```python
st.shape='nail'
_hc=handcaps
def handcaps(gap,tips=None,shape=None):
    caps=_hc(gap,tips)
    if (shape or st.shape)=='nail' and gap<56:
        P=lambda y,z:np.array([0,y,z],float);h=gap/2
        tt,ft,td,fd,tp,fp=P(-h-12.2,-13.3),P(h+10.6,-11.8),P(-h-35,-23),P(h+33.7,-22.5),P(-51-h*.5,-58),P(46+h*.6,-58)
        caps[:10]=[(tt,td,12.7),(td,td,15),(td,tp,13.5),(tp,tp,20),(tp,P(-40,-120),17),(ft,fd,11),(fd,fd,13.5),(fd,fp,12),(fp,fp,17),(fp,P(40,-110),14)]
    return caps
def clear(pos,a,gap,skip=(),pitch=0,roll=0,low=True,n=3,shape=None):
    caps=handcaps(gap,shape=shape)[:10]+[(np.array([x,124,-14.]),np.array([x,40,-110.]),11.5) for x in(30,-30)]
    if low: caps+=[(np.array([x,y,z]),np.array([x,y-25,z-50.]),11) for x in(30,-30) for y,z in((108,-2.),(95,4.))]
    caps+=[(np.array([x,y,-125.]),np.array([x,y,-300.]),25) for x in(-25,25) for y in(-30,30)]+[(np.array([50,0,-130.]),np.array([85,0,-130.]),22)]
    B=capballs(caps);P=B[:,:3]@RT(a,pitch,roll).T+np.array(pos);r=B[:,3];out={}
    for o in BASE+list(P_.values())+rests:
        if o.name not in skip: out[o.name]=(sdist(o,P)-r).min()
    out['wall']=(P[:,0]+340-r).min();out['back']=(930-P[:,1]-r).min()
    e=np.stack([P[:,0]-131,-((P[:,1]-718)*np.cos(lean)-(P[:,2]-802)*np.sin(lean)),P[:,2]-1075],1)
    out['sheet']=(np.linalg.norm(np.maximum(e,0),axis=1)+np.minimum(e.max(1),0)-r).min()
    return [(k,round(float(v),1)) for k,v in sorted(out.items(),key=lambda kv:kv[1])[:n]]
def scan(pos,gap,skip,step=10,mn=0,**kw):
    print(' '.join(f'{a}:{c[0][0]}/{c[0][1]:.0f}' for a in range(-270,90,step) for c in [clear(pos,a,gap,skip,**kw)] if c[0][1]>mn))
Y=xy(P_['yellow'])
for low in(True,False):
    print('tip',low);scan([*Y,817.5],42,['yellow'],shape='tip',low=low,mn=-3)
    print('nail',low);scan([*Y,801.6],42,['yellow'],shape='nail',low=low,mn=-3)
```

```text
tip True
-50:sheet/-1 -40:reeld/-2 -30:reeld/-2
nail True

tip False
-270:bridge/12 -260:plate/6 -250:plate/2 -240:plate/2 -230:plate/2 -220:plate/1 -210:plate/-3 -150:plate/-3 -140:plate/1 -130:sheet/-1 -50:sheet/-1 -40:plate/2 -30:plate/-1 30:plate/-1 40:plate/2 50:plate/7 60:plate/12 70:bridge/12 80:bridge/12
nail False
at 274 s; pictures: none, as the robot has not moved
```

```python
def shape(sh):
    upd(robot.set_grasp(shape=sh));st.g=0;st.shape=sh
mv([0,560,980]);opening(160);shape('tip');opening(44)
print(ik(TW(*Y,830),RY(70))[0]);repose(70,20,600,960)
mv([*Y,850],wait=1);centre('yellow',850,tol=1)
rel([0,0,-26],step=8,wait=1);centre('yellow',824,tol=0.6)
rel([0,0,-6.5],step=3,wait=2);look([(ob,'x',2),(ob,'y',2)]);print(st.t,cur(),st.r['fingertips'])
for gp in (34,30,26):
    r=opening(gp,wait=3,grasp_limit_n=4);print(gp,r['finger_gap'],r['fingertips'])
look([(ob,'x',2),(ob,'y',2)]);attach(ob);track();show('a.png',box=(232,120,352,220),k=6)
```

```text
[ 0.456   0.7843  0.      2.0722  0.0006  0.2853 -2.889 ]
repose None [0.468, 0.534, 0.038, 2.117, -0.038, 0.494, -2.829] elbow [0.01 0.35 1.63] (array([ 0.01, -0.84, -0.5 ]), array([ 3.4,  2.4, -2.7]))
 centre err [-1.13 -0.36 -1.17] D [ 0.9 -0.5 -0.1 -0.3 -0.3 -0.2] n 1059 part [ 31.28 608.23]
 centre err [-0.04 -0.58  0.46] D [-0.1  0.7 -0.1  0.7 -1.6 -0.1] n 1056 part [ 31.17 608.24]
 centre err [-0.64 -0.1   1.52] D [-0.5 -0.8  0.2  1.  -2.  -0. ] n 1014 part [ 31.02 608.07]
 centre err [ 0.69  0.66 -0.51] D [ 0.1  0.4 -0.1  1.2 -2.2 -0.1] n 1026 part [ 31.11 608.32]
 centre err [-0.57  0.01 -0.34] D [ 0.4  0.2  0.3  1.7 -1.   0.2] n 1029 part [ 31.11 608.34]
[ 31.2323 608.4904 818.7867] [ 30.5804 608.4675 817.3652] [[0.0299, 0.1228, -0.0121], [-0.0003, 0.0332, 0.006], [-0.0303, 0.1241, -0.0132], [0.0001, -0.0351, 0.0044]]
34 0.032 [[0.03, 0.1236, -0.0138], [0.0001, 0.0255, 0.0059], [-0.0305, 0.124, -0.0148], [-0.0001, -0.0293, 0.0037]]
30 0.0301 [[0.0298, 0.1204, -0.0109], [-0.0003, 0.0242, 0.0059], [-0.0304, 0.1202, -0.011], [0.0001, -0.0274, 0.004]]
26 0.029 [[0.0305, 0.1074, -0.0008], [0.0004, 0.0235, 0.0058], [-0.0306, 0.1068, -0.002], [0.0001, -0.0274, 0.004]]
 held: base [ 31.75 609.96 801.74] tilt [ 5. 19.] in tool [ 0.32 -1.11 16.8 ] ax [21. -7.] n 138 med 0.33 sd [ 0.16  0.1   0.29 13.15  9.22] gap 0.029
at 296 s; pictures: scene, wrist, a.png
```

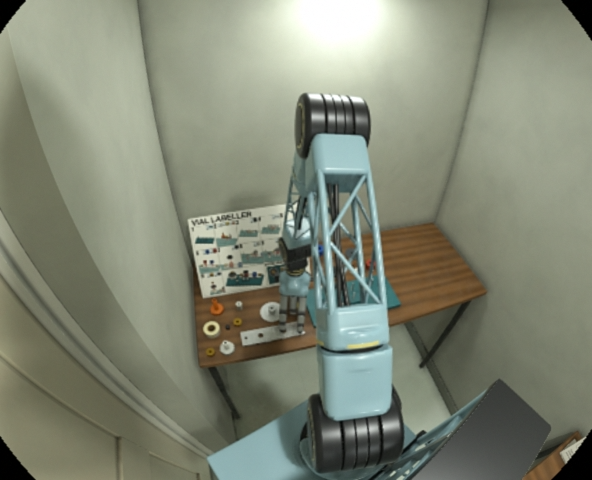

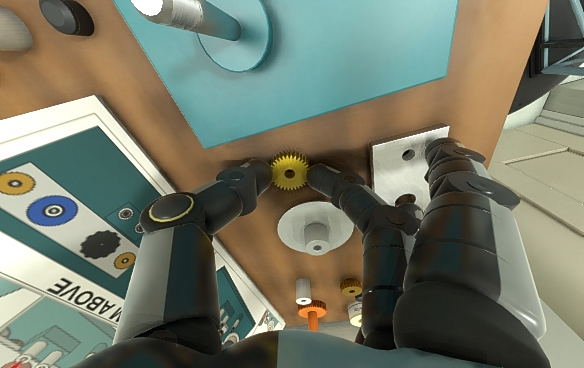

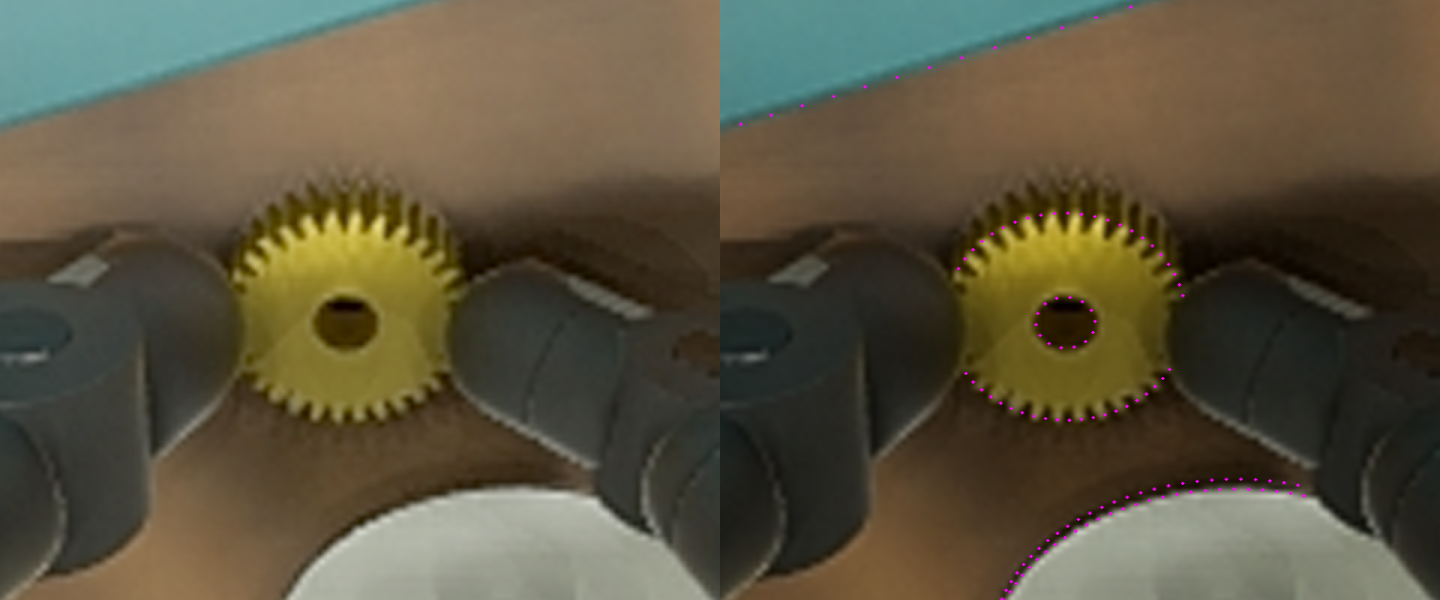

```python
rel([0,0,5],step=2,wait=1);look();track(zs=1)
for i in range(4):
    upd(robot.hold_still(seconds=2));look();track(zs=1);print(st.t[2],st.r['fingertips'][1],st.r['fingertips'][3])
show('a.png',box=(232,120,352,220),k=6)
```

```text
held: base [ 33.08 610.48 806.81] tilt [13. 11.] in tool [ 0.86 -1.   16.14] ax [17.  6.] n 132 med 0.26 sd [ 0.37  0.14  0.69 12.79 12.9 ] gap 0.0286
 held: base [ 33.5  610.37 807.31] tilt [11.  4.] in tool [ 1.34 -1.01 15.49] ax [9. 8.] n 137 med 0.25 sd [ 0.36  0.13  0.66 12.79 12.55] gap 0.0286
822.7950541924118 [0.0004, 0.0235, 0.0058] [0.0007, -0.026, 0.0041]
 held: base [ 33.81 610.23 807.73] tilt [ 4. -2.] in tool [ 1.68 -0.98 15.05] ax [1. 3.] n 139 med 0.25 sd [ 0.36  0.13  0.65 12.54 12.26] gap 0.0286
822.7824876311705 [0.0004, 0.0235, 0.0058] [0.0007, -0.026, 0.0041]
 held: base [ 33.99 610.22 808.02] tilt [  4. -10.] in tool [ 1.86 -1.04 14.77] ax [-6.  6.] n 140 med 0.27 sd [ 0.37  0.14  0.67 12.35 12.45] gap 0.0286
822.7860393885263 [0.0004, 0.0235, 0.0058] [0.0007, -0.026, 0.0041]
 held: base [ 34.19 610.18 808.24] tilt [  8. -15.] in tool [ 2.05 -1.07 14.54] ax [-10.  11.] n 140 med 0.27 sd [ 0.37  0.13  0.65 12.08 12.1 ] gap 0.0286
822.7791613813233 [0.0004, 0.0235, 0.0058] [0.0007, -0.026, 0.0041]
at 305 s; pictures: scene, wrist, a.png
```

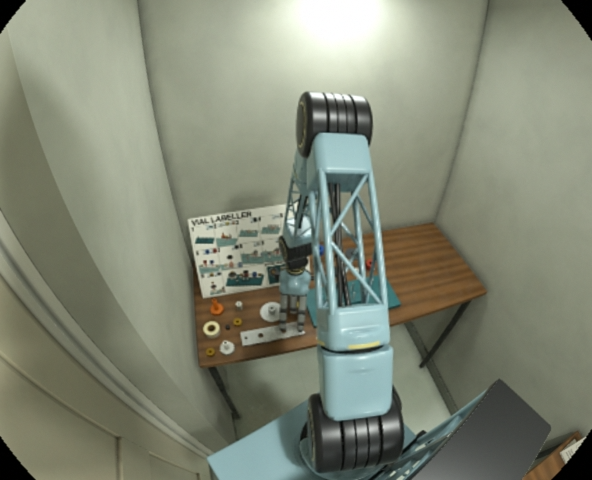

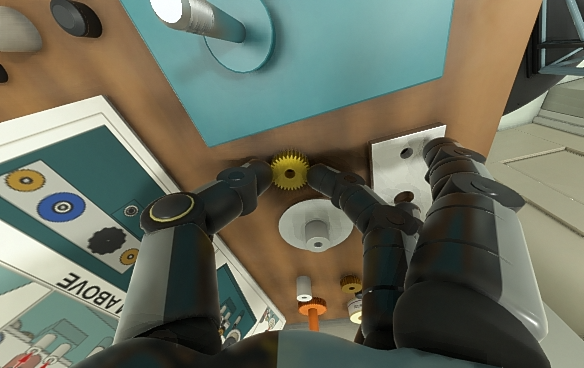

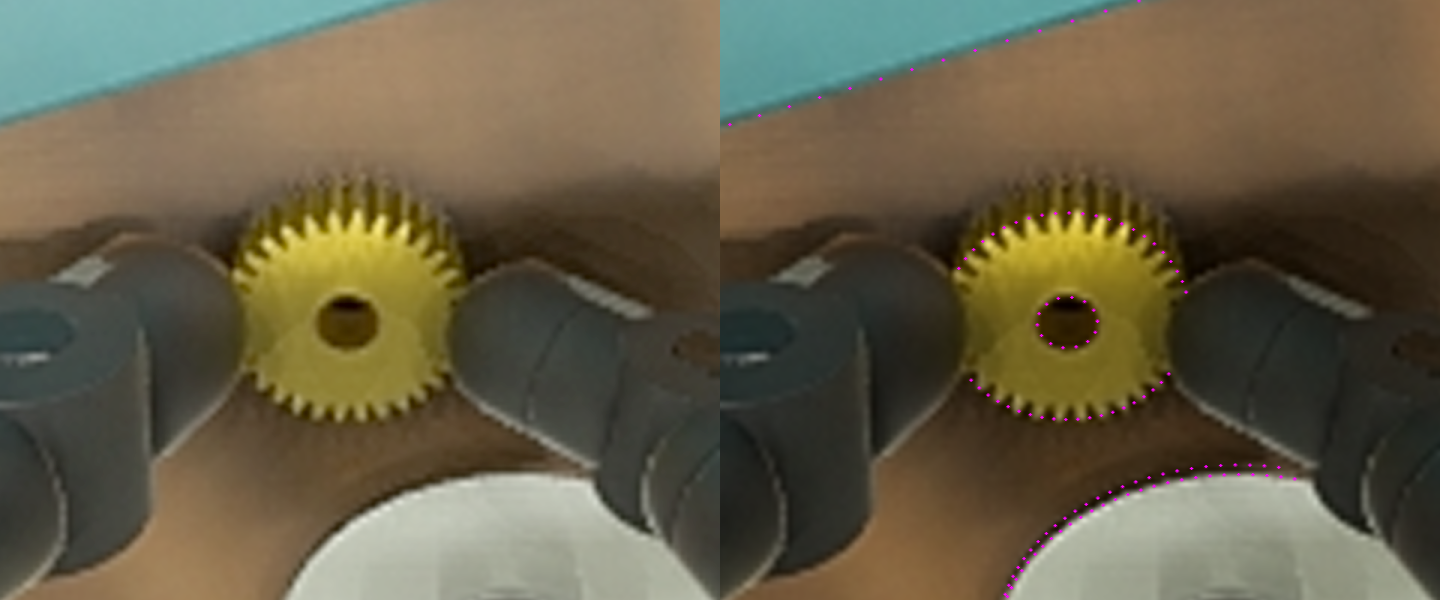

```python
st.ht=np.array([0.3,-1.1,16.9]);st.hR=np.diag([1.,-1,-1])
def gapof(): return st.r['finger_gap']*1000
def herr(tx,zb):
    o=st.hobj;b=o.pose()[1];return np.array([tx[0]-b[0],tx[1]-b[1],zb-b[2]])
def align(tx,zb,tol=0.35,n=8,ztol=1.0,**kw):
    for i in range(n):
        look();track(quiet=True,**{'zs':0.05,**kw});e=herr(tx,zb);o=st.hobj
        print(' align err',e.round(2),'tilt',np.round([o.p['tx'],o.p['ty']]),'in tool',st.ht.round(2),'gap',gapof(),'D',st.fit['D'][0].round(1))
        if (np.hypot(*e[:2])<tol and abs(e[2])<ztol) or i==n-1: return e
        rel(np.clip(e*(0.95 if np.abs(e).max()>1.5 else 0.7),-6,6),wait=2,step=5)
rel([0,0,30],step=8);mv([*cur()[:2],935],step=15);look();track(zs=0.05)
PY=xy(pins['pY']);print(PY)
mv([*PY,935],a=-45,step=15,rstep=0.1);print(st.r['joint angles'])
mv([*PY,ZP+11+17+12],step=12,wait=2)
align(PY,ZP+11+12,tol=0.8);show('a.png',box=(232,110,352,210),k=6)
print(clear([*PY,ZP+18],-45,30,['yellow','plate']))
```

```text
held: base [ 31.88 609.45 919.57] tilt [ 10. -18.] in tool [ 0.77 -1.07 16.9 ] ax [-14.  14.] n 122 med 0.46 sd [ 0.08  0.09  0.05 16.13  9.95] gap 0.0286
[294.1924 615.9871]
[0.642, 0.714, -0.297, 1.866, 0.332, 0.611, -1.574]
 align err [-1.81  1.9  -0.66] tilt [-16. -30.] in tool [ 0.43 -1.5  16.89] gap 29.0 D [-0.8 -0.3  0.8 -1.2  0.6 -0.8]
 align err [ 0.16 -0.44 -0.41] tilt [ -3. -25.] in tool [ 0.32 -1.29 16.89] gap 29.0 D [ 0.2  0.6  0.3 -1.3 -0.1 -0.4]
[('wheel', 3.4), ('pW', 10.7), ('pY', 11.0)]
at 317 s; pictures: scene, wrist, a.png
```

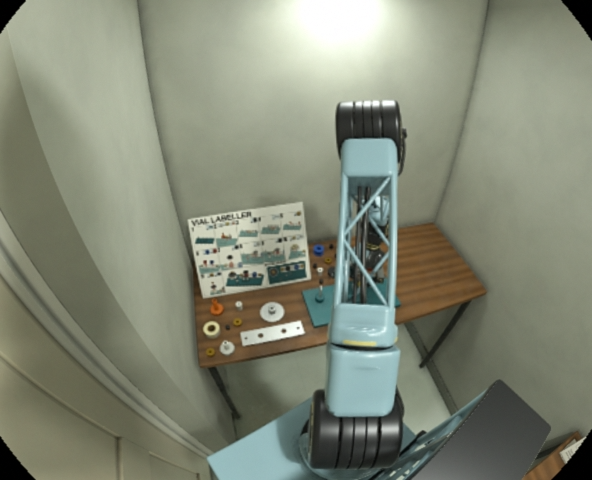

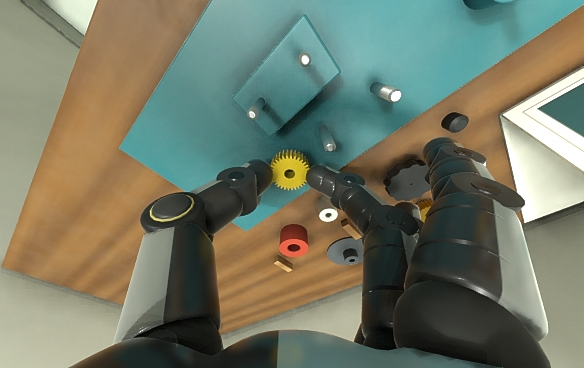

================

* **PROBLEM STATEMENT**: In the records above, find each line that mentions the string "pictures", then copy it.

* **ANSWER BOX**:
at 274 s; pictures: none, as the robot has not moved
at 296 s; pictures: scene, wrist, a.png
at 305 s; pictures: scene, wrist, a.png
at 317 s; pictures: scene, wrist, a.png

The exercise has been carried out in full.